Policy 4: The Comet Coliseum
Now that our previous policies have shaped our students into athletes, we can begin the final stages of our plan: immortalizing UTD as the prime location for Division II athletics. For this to occur, we need something that will capture the attention of those alien to the university, something that will circulate in their minds whenever they think about Texas. We want to turn UTD into their Roman Empire, and what better way to do that than to build a Roman-style coliseum here in Richardson? The Comet Coliseum will be UTD’s superlative symbol of athletic prowess, forever making sports inseparable from the school’s legacy. The impact of the coliseum far outweighs the cost — we can easily sacrifice space for more on-campus housing and our students’ money (through the addition of a $1000 tuition fee) for the future of sporting at the university.
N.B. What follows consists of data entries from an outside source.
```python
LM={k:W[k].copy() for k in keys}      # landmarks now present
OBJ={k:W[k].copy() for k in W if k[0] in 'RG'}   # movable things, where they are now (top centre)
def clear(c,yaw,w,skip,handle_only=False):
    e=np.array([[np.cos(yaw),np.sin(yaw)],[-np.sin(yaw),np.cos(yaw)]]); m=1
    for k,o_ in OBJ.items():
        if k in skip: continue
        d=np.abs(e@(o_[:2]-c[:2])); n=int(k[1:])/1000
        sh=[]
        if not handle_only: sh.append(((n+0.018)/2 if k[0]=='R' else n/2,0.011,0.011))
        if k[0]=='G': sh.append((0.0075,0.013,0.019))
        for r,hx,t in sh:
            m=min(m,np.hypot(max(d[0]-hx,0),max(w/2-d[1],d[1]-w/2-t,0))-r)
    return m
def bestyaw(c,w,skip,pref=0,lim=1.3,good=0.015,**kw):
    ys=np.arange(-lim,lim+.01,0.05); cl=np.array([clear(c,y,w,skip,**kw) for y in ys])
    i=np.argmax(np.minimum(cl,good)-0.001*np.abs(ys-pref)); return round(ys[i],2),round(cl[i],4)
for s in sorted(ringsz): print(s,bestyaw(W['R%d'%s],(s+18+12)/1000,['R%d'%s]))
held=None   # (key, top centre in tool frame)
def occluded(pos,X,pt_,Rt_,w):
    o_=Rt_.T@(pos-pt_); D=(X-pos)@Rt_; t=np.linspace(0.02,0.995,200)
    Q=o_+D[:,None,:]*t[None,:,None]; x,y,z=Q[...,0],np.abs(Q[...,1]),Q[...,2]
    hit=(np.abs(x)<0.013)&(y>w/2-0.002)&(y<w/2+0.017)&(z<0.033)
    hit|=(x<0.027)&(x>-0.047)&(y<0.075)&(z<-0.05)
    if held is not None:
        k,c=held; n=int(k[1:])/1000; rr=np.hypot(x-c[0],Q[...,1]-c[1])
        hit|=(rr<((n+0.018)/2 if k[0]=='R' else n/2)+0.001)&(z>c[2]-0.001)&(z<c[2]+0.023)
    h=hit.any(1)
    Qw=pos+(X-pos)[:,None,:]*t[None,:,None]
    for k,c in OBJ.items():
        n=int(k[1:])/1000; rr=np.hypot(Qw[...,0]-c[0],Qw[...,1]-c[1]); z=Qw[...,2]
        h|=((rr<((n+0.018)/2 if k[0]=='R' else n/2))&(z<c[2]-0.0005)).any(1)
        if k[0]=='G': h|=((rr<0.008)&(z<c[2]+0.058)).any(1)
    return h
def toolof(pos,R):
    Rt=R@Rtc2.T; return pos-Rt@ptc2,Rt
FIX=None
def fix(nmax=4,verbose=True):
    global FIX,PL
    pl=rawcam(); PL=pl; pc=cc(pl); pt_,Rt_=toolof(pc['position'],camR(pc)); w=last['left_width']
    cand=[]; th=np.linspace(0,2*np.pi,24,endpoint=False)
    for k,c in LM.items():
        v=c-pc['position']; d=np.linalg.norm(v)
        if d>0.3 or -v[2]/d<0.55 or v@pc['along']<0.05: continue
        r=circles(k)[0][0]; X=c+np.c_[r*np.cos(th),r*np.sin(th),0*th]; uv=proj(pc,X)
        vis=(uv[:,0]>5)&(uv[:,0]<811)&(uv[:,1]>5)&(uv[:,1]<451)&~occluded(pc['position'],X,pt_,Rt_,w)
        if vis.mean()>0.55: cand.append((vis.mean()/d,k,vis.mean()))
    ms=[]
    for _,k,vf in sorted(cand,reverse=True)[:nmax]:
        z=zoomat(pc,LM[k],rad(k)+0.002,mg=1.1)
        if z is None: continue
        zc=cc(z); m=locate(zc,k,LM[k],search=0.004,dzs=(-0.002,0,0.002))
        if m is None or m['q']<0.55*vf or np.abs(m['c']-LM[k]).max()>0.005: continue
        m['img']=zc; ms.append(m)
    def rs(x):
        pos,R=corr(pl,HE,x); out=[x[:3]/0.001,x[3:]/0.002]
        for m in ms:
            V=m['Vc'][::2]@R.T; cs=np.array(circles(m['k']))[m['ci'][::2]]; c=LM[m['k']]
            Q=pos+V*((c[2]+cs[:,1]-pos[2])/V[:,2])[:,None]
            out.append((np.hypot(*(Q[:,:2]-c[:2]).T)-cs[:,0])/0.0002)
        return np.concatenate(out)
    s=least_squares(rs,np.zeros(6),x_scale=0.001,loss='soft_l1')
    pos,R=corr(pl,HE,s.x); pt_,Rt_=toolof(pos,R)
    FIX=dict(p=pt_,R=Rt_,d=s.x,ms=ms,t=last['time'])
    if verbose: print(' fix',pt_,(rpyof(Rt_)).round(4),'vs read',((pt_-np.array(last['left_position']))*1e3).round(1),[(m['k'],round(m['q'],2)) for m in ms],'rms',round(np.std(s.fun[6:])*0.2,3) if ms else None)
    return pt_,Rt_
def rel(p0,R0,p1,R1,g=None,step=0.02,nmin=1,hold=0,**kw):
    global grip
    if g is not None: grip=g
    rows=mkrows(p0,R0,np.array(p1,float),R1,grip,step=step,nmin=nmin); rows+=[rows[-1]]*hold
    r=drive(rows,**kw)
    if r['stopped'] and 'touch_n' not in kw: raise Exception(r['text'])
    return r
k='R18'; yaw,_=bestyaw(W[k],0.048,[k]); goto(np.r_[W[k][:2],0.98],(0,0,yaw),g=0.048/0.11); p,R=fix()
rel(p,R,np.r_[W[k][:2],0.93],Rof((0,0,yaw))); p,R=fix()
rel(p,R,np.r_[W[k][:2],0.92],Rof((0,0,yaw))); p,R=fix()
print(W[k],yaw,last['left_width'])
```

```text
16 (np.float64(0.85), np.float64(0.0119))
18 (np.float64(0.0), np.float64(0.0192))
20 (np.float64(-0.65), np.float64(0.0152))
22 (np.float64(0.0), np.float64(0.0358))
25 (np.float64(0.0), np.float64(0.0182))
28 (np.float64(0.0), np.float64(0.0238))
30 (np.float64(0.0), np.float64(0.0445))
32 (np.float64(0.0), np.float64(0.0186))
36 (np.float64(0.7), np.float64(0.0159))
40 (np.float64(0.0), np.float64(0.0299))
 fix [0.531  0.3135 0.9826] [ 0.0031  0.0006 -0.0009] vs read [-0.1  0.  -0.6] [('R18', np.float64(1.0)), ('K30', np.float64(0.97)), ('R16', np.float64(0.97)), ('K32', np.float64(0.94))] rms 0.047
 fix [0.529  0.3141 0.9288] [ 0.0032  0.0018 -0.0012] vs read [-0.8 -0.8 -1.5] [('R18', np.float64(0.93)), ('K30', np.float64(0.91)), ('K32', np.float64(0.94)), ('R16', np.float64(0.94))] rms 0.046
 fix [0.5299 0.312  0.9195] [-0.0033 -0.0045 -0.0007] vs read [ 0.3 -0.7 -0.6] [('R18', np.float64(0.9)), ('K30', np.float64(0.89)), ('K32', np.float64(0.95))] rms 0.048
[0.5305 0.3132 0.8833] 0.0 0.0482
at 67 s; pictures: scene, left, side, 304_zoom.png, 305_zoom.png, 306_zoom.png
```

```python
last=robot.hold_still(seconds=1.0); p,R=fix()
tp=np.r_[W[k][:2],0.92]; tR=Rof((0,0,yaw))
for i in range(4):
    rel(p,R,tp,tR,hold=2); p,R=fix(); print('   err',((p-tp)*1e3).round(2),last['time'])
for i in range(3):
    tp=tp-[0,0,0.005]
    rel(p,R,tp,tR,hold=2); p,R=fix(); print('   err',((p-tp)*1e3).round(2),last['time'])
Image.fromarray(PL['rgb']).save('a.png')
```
Whenever UTD hosts home games, people from all over will stand in awe of the most bombastic NCAA Division II competitions in the continental United States. The beauty of our all-marble stands will enchant spectators, the broadness of the field will stretch their eyesight to the horizon, and the concessions, supplied by our very own Dining Hall West, will stun guests due to their quality (and price). For many years now, UTD has been known as the MIT of the South. With the erection of the Comet Coliseum, perhaps a time may come where MIT is referred to as the UTD of the North.
Closing Remarks
At the end of it all, we must ask ourselves — was it worth it? Was taking over schools, enforcing mandatory athletics classes, forcing our CS students to go outside, and constructing a new coliseum all worth it? Or is it possible that some students simply aren’t meant for athletics, and that their energy is better spent on their work and building relationships with those around them? Upon much rumination, the answer has revealed itself to me. Of course it was worth it. Our policies are the only thing creating a legacy for this university that will extend far into the future. Even after society collapses, after the Anthropocene is supplanted by the new age of the rat people, the site of UTD will remain a shrine for those who believe in the perfection of the athletic spirit. The names “UTD” and “Richardson” will lose all meaning, but on the site of our school will remain two remnants of the past: seasonal competitions to determine athletic superiority, and the strange effigy of a fiery-haired, blue-skinned man.